Inquinamento

L’allarme di Greenpeace sulla fast fashion: quanto costa all’ambiente l’e-commerce

Il grave fenomeno della fast fashion è un problema che provoca l’inquinamento: l’impatto ambientale è deleterio. Cosa spiega Greenpeace. 


I resi online sono una pratica spesso utilizzata dai consumatori che, infatti, scelgono di ridare indietro un capo acquistato. Greenpeace lancia intanto l’allarme e parla di un forte impatto ambientale.
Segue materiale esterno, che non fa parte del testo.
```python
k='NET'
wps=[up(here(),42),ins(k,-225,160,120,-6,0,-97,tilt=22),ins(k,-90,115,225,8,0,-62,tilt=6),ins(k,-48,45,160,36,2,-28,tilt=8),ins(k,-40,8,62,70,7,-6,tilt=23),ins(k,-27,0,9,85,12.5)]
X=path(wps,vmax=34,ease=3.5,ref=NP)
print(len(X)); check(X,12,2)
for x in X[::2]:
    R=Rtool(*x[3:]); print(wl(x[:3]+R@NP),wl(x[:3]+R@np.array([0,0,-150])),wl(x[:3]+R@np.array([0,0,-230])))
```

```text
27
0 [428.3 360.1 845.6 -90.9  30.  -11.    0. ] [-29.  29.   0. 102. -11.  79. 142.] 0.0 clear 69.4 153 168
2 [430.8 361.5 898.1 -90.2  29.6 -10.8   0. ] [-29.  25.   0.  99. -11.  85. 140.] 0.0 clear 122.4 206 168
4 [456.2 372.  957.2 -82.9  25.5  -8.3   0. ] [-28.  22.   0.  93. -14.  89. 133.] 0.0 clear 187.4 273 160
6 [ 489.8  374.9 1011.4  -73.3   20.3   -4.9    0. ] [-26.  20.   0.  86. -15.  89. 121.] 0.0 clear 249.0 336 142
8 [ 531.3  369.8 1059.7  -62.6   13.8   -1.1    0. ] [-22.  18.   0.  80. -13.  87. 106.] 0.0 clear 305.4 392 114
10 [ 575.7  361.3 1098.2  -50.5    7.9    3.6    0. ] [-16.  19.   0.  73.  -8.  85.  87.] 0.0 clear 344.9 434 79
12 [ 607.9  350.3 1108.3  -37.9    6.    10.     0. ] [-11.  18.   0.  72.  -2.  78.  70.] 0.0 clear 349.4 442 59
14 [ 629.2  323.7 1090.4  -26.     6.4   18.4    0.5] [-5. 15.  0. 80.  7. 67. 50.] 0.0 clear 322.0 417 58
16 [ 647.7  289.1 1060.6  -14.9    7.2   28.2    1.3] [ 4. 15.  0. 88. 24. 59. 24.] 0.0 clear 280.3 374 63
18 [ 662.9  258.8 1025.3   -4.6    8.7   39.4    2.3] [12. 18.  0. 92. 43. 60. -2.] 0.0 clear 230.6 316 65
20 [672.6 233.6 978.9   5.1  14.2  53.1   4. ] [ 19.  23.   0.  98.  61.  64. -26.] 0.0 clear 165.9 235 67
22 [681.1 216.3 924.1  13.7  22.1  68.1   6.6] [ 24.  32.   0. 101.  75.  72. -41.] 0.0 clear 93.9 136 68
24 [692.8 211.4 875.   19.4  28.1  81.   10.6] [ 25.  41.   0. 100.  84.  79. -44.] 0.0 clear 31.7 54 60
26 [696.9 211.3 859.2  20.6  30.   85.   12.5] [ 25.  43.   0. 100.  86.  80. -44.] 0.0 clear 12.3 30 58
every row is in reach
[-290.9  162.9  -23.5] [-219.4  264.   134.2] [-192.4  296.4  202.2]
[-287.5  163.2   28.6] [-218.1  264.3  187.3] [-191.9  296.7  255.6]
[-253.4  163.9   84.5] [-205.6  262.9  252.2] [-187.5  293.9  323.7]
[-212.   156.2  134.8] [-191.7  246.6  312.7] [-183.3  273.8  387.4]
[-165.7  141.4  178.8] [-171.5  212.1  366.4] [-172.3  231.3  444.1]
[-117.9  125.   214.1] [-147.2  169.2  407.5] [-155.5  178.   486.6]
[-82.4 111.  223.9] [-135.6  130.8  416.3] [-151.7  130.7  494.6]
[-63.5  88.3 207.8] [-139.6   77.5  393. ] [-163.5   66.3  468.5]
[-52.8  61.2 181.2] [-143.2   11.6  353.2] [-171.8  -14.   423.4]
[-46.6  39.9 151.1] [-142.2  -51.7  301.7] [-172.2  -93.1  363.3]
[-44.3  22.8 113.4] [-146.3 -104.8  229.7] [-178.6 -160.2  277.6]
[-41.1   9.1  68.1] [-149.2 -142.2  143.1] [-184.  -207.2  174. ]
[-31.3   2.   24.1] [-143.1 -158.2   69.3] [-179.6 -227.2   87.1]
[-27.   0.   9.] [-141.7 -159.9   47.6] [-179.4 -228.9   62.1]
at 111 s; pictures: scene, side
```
I numeri non mentono e la pratica è diventata una consuetudine insostenibile da un punto di vista del rispetto per l’ambiente. Il fenomeno si chiama fast fashion e proprio i dati offrono un quadro preoccupante.

Allarme fast fashion: cosa è emerso

L’inchiesta di Greenpeace è stata condotta grazie alla collaborazione con Report. Nel caso specifico attenzione all’impatto dei resi nel settore fast fashion che avviene tramite le piattaforme di acquisti online (in gergo e-commerce ndr). E proprio con gli acquisti di 24 capi di abbigliamento, infatti, Greenpeace ha nascosto dei localizzatori GPS nei vestiti, così da tracciarne i viaggi.

I capi fanno parte di spedizioni avviate da grandi colossi dell’e-commerce come H&M, Zalando, Amazon e via dicendo. Ebbene sì, in 58 giorni i pacchi hanno percorso qualcosa come 100mila chilometri, attraversando 13 Paesi in Europa e anche in Cina. Una media di oltre 4.500 chilometri per ogni consegna e reso. Nel caso specifico, inoltre, i capi sono stati resi in 29 occasioni, venduti e rivenduti 40 volte, ma il 58% non sarebbe stato invece rivenduto.

conseguenze fast fashion ambiente
La delicata questione del fast fashion e le conseguenze per l’ambiente – biopianeta.it

I mezzi per il trasporto più gettonati sono il camion, seguito da aereo. Ma non mancano in questo caso anche i furgoni e le navi. A facilitare tutto questo processo di reso è la gratuità del processo, non senza però conseguenze per l’impatto ambientale. E proprio quasi 6 capi su 10 oggetto di resi evidenzia la tendenza allo shopping compulsivo e dalla tendenza preoccupante.

A questo bisogna aggiungere il costo per i trasporti e anche per il packaging che creano in media 2,78 kg di anidride carbonica equivalente. L’abbigliamento e gli acquisti online sono una pratica molto attiva anche in Italia, specialmente fra i più giovani che prediligono il digitale.

Non bisogna inoltre dimenticare, sempre secondo Greenpeace, che ogni anno nell’Unione Europea si gettano via qualcosa come 5,8 milioni di tonnellate di prodotti tessili. Si tratta di un dettaglio allarmante: circa 12 chilogrammi a persona.

Conti alla mano, quindi, si tratta di un settore non in grado di riciclare i tessuti misti. La tendenza all’acquisto, con tanto di processo di usa e getta, sono un problema, senza dimenticare bassa qualità dei capi e produzione in enormi quantità. Una filiera che, in conclusione, penalizza l’ambiente e mette a dura prova lavoratrici e lavoratori.